Hoy en día, móvil, ropa, zapatos, bolsos, coche, entre otros bienes, valen no por ser artículos útiles a la vida, y sí por el valor que reciben cuando los ostentamos. Para satisfacer el deseo de atraer atención de los demás y presumir un cierto status, las personas son capaces de adquirir muchas deudas sin la menor parsimonia.
La economía se beneficia mucho de la vanidad aumentada de la humanidad. El consumismo hoy es una triste rutina alimentada por las propagandas en el medio, que dictan lo que usted y yo necesitamos tener.
Por ejemplo, cuando algo sale en los desfiles de moda, aunque no agrade a primer vista, termina siendo adherido de tanto que es mostrado. El bombardeo es tan grande que, de repente, las personas como si fueran zombis, se van detrás del producto sin ni siquiera necesitarlo.

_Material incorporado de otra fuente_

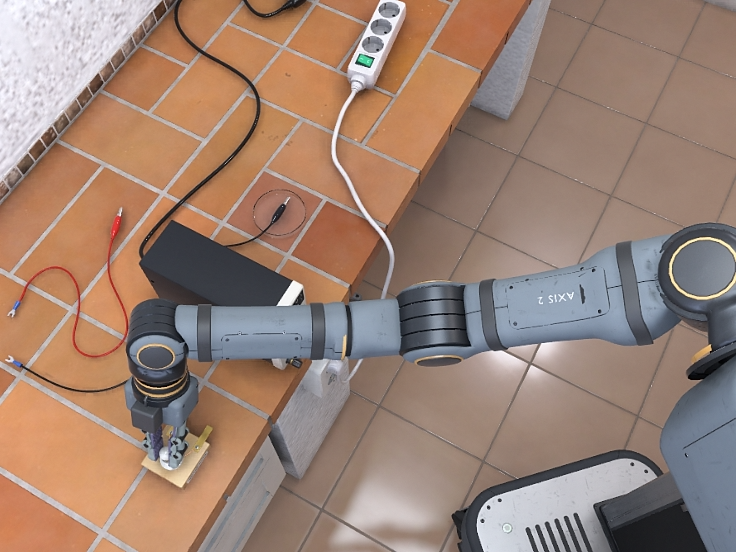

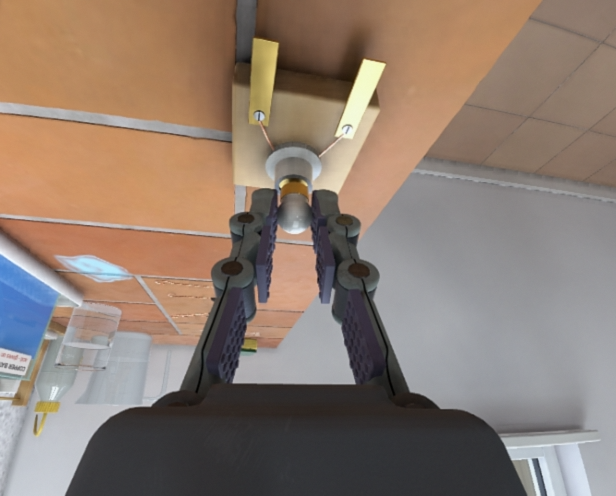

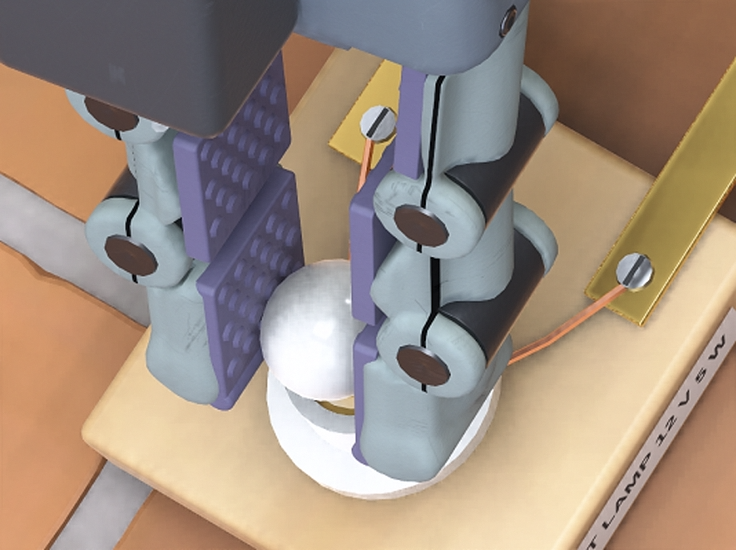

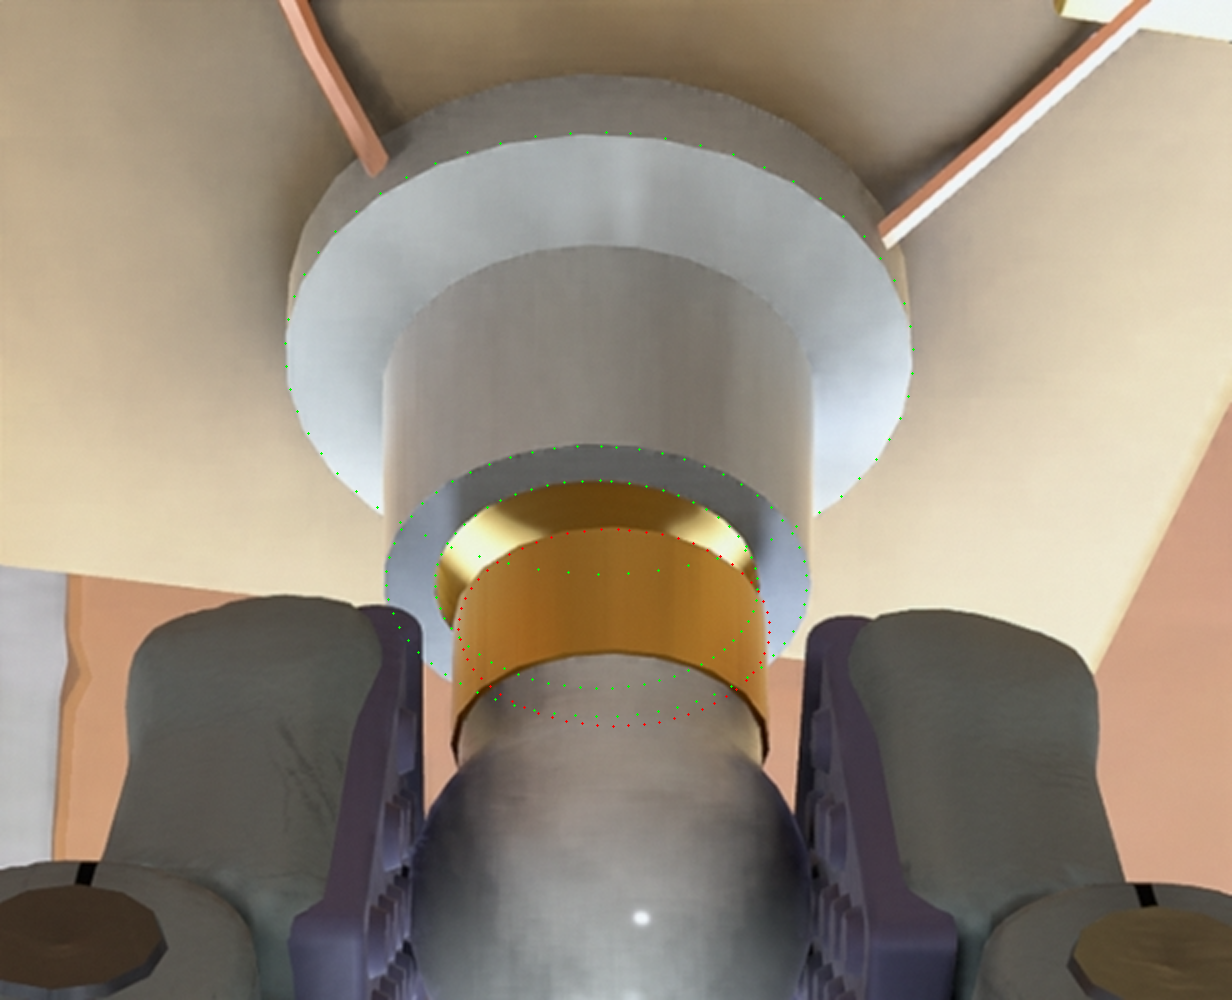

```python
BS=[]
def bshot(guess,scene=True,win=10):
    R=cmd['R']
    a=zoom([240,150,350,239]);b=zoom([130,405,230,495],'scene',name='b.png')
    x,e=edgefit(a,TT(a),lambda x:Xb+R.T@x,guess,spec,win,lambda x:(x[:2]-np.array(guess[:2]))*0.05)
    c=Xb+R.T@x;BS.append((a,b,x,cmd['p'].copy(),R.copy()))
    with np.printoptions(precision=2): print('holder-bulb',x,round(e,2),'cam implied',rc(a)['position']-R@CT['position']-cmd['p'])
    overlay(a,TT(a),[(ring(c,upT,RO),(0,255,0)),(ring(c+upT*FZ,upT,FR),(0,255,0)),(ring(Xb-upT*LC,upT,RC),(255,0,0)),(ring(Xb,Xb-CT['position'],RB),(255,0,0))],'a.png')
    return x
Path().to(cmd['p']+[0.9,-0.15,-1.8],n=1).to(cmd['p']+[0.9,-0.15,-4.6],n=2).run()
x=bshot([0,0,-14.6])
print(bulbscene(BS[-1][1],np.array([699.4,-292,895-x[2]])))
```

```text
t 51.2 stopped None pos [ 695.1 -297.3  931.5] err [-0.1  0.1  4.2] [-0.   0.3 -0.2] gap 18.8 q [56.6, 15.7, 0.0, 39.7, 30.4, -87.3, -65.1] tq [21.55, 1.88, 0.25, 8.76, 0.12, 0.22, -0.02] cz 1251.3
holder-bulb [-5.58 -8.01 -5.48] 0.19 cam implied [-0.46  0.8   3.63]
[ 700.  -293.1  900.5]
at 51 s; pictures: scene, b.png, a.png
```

Resistir a esa rueda viva no es fácil, pues la vanidad está profundamente enraizada en la naturaleza humana. Y no son todas las veces que logramos separar el deseo de la necesidad.
En esta generación, en que no basta tener el móvil último modelo, y si mostrarlo a todo el mundo, el mensaje que se pasa es el siguiente: lo que realmente importa es alimentar la imagen que los demás tienen a su respecto. Para ello, vale lo que es exterior y muy visible, ignorando totalmente lo que es interior e invisible.
De este modo, son perdidos los bienes más valiosos de la vida, que son los permanentes, como la verdad, la paz, la alegría, la simplicidad y muchos más. Y, en el mundo de la ostentación, cosas, personas y hasta virtudes, como la “humildad” y la “bondad”, se tornaron meros productos a mostrarse. Por lo tanto, el sentido común se ha tornado una rareza en los estantes de la existencia.